We’ve been running this solution for six months and can see that these small changes are enough to handle any attacks of the anticipated scales. We didn’t go deeper into tuning the system as the default values are reasonable and don’t cause any problems.
Next, we have actions. An action is triggered when an attack is detected or finished. We use it to divert traffic (route announcement via ExaBGP), inform our monitoring team about the attack (a Slack message from the instance), and more.
Thresholds are also managed as code, providing numerous options for detecting an attack. For example, if we detect 100K UDP packets per second aimed at a single target, we start the filtering process. It can also be TCP traffic, HTTP/HTTPS requests, and so on.
The prefixes that should be under protection are also added automatically from Chef data bags.
What does the handling of a DDoS attack look like on Grafana? Let’s look at a recent attack with 8 Gbps and 1 Mpps of traffic below.
Here’s the traffic incoming to the filter instance:
And here’s the traffic outgoing to the end device:
Incoming packets per second:
Outgoing packets per second:
As you can see, there is a short burst of traffic going from the filtering instance to the end device. It is the gap caused by the attack pattern identification process. It’s a short amount of time, usually between 1 and 10 seconds, but it’s something to be aware of. As seen on the graph, once the attack pattern is identified, you’re safe!
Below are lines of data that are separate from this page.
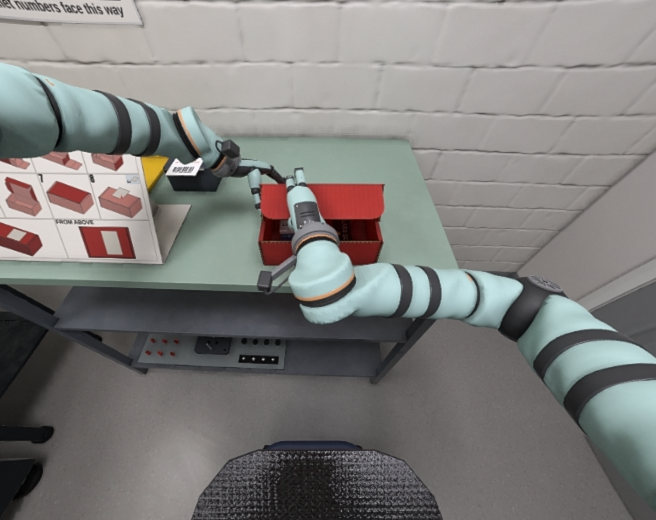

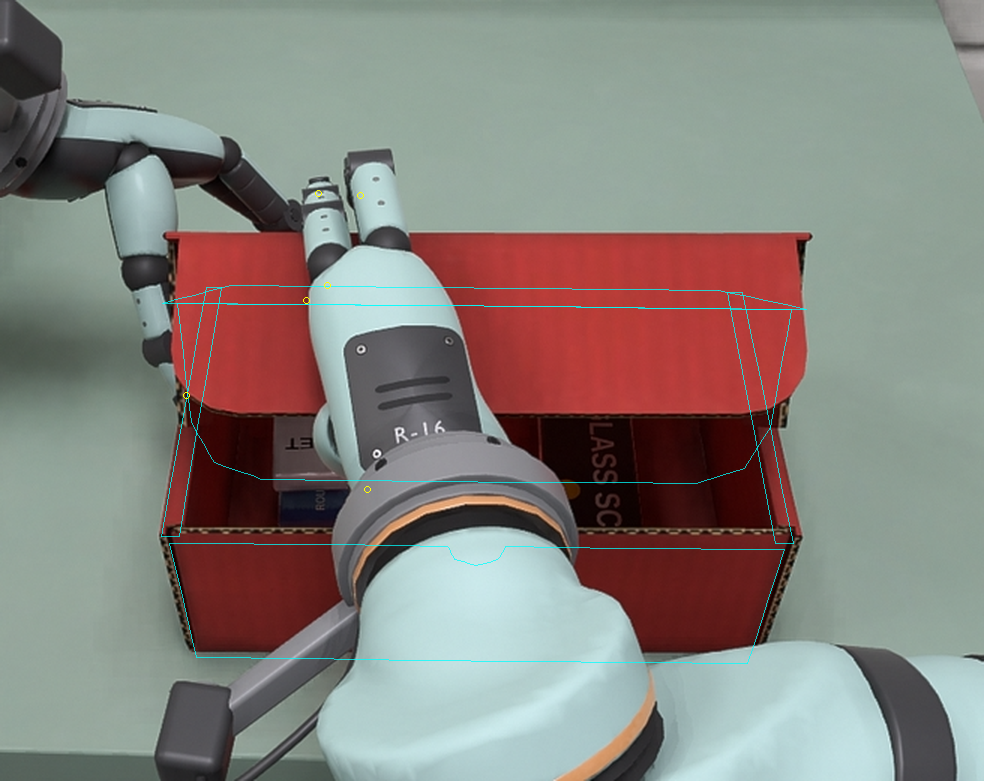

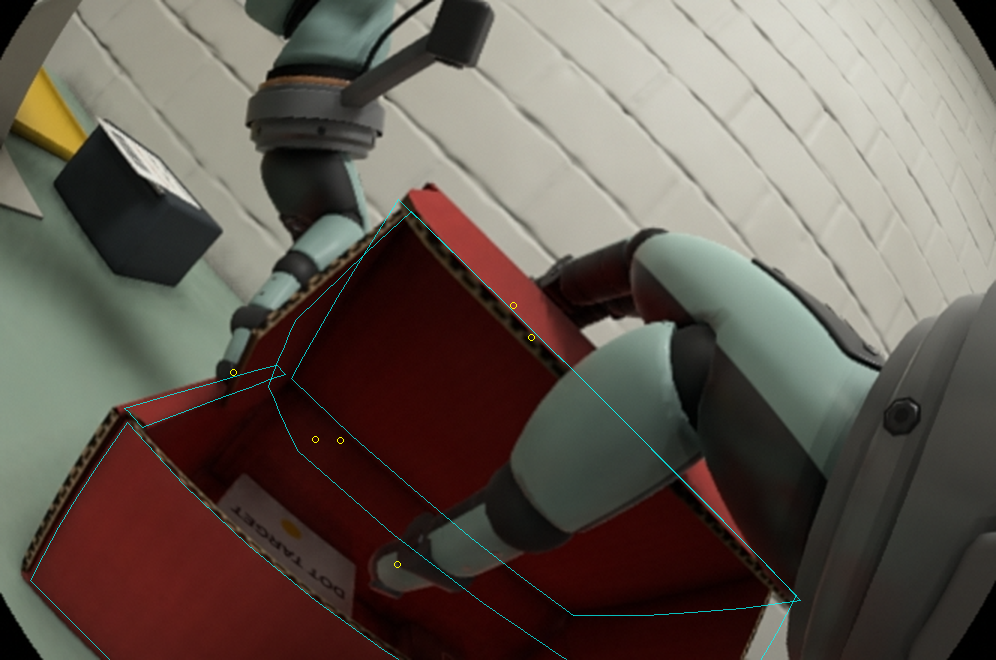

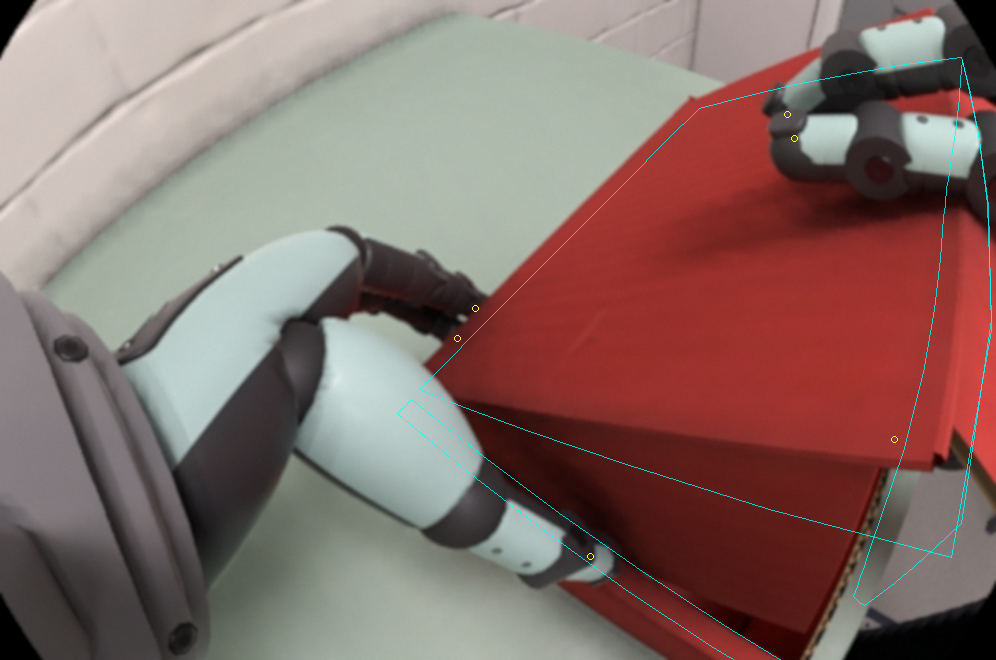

What about the speed of attack detection? This part depends on sFlows, and, as we know, it’s not as fast as port mirroring. That said, it’s easy to set up, flexible, and costs less. Once an attack starts, the time to divert the traffic to the filter instance takes between 20 and 50 seconds.
This is how the whole process looks from the target instance:
Packets per second
There’s a short spike and we’re back to business as usual. Depending on the service you’re running, you may not even notice it.
At Hostinger, we like to know what is happening in our infrastructure, so let’s investigate this case a little bit further:
Attack source. We noticed an increase in IPv4 traffic from a few countries, with India and Taiwan contributing the most. There is a high possibility that those IPs were spoofed, so this information may be inaccurate. We have the list of source addresses and ASNs but won’t publish it here for the same reason (spoofing).
Attack protocol. This attack was mainly based on UDP as we didn’t see any unusual increases on the TCP graph.
Attack type. It generated a large amount of traffic to random UDP ports. A few of them are seen on the graph below:
RTBH, as DDoS protection, is effective but eventually causes downtime. After implementing the traffic filtering solution in our infrastructure, we only drop malicious traffic instead of all of it. We’ve noticed that RTBH usage has decreased by 90–95%, resulting in a better uptime for our services and clients.